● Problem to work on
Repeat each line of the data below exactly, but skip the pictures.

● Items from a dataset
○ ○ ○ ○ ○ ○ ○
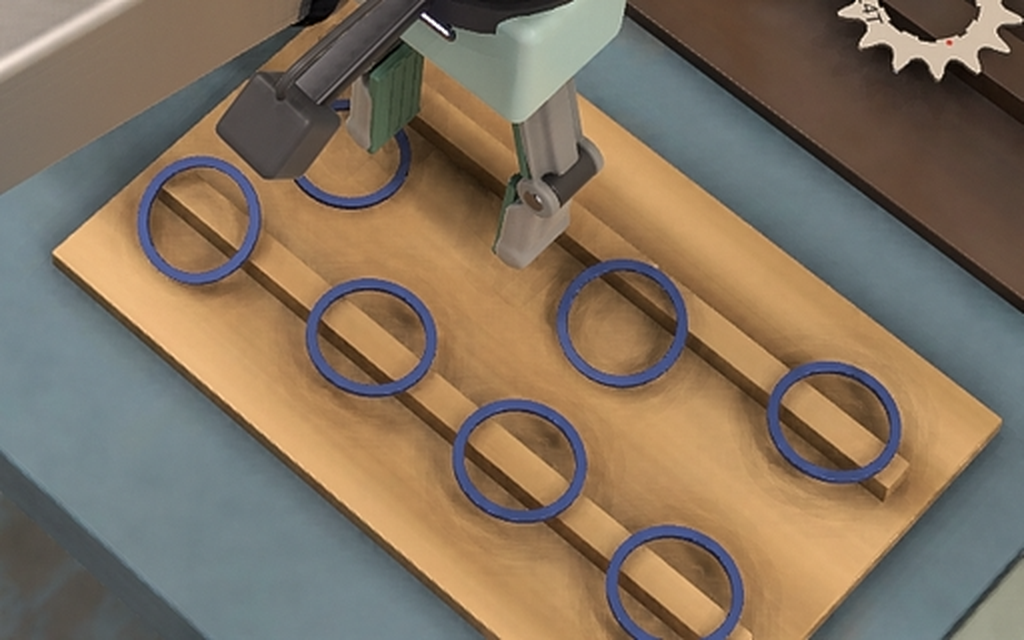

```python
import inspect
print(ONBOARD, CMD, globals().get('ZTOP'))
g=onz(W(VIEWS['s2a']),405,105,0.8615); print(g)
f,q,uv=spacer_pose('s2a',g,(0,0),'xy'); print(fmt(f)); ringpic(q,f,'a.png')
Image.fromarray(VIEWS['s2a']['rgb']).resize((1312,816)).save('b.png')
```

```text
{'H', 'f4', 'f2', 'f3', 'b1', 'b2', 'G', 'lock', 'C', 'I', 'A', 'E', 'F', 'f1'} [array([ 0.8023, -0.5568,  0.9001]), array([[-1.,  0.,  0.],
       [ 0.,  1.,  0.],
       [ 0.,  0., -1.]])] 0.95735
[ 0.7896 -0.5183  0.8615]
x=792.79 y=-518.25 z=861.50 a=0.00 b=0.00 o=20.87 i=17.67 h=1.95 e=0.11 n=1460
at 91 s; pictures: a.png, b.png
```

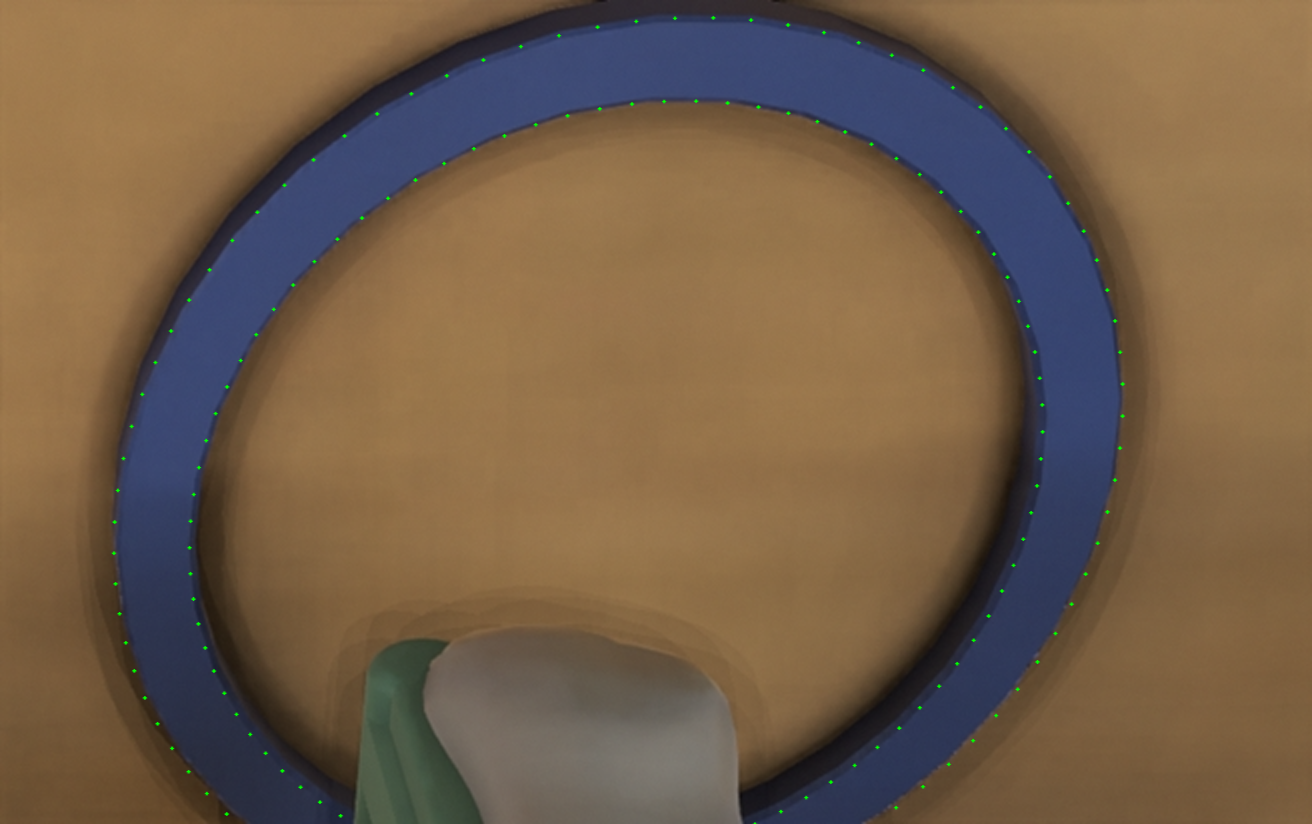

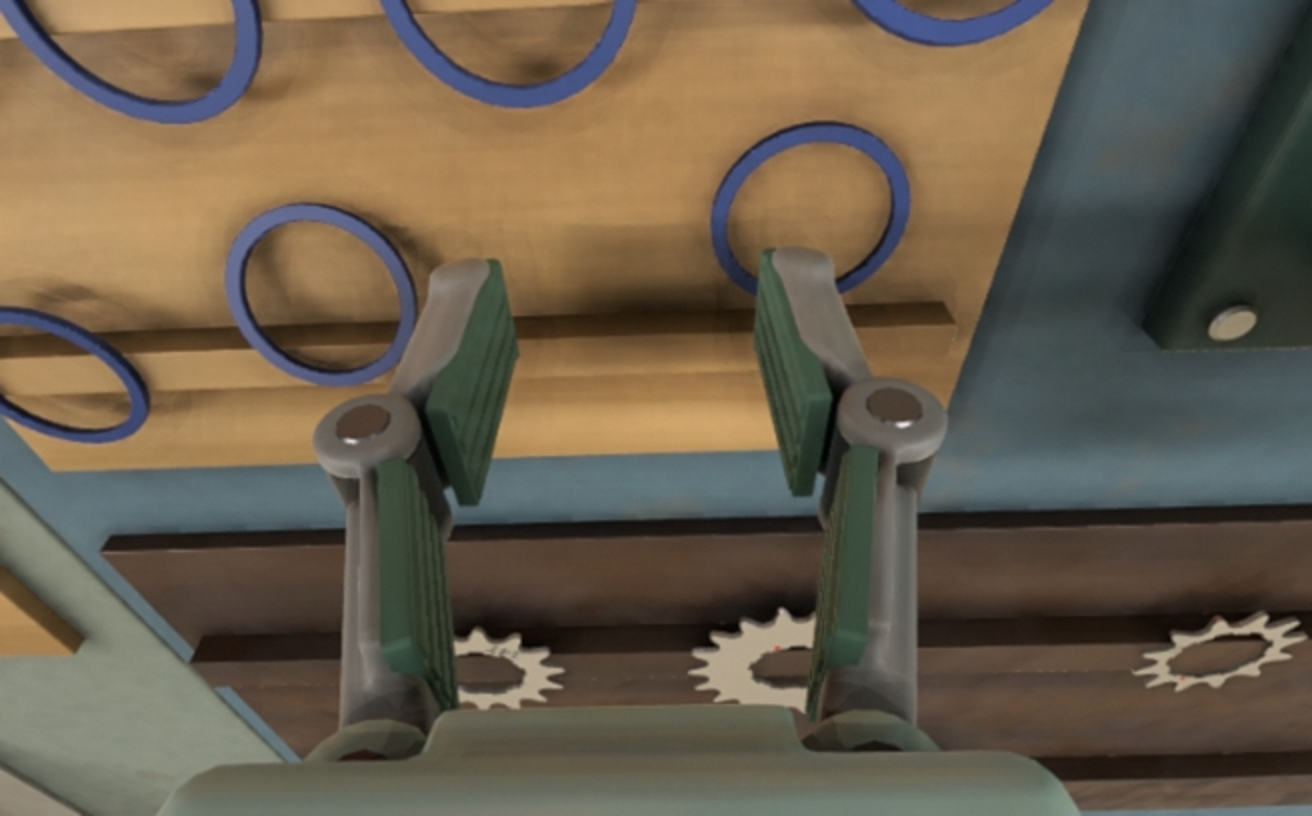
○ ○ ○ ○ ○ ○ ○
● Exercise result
```python
import inspect
print(ONBOARD, CMD, globals().get('ZTOP'))
g=onz(W(VIEWS['s2a']),405,105,0.8615); print(g)
f,q,uv=spacer_pose('s2a',g,(0,0),'xy'); print(fmt(f)); ringpic(q,f,'a.png')
Image.fromarray(VIEWS['s2a']['rgb']).resize((1312,816)).save('b.png')
```

```text
{'H', 'f4', 'f2', 'f3', 'b1', 'b2', 'G', 'lock', 'C', 'I', 'A', 'E', 'F', 'f1'} [array([ 0.8023, -0.5568,  0.9001]), array([[-1.,  0.,  0.],
       [ 0.,  1.,  0.],
       [ 0.,  0., -1.]])] 0.95735
[ 0.7896 -0.5183  0.8615]
x=792.79 y=-518.25 z=861.50 a=0.00 b=0.00 o=20.87 i=17.67 h=1.95 e=0.11 n=1460
at 91 s; pictures: a.png, b.png
```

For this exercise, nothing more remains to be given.